During our concept testing with select organizations, we first took feedback notes in each meeting, transferred important points to individual sticky notes on the miroboard, and then created thematic clusters relevant for our next iteration work. The main thematic clusters revolved around positionally, language, resources, features, case studies, values, and the critical role that systems thinking plays in our unique selling proposition within our model.
Our third iteration included adding check-in, flex, and reflection cards to foster deeper engagement and adaptability throughout the process. These additions encouraged participants to pause, assess their emotions or insights, and flex their approach based on evolving needs or group dynamics.
Implementation
Roadmap
Starting in Q2 2025, we will focus on MVP development, toolkit testing, and early investor outreach. In parallel, research, co-design workshops, and prototype testing will drive product and service development. By mid-year, production will begin with small-batch prototyping and inventory setup, alongside client pilots and community engagement campaigns. Partnership outreach, branding, and legal groundwork (licensing and patents) will run concurrently.
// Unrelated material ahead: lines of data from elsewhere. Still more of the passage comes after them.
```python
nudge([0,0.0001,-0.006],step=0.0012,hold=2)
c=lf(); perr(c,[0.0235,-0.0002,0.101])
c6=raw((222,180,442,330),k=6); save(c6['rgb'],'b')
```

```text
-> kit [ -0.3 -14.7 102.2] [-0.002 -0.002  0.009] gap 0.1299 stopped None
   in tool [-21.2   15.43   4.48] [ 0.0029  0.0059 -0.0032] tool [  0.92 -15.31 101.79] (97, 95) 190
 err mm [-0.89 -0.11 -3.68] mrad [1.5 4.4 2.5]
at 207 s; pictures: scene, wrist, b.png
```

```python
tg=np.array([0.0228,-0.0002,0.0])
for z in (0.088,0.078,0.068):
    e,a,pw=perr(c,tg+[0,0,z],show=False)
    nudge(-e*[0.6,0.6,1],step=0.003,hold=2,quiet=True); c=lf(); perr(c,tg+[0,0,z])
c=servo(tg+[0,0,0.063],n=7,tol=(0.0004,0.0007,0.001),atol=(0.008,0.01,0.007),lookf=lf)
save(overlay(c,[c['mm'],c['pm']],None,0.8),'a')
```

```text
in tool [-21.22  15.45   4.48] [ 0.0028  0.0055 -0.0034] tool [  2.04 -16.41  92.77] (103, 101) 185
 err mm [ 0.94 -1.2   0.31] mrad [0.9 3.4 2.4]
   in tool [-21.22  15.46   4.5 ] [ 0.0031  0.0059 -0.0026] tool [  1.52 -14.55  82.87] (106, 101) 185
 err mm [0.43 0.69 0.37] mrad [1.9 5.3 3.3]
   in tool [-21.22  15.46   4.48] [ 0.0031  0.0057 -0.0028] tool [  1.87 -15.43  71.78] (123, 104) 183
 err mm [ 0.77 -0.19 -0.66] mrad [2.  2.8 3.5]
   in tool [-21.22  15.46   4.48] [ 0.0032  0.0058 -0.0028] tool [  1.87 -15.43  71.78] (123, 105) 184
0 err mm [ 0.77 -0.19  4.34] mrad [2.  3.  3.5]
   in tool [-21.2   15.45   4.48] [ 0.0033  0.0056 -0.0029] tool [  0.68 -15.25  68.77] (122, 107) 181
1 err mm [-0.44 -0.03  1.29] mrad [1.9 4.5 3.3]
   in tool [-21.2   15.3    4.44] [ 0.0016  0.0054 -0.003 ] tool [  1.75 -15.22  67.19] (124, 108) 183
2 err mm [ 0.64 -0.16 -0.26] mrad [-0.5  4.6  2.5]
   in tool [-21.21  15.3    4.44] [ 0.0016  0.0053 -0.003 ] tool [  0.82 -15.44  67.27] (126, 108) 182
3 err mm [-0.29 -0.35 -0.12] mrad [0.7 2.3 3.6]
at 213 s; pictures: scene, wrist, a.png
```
Moving into 2026, the focus will shift toward iteration, scaling, and refining strategies based on continuous feedback and impact assessment.
Co-design from the start: Engaging communities early in the problem-framing phase ensures outcomes that are equitable, resilient, and contextually grounded.
Embracing non-linearity: Shifting from a sequential to a modular process allowed for greater flexibility, iteration, and adaptability across phases.
Creating reflection spaces: Embedding intentional moments for reflection fosters trust, inclusivity, and meaningful dialogue, turning engagement into lasting insight.
Facilitator reflexivity: Recognized the need for facilitators to stay adaptable and responsive during sessions, adjusting when methods don’t resonate.
Guiding, not leading: Designed prompts to spark open dialogue and collective reflection rather than dictate outcomes.
Expanding scope: Transitioned from Urban PlayLab to Design PlayLab to reflect broader applicability beyond urban contexts.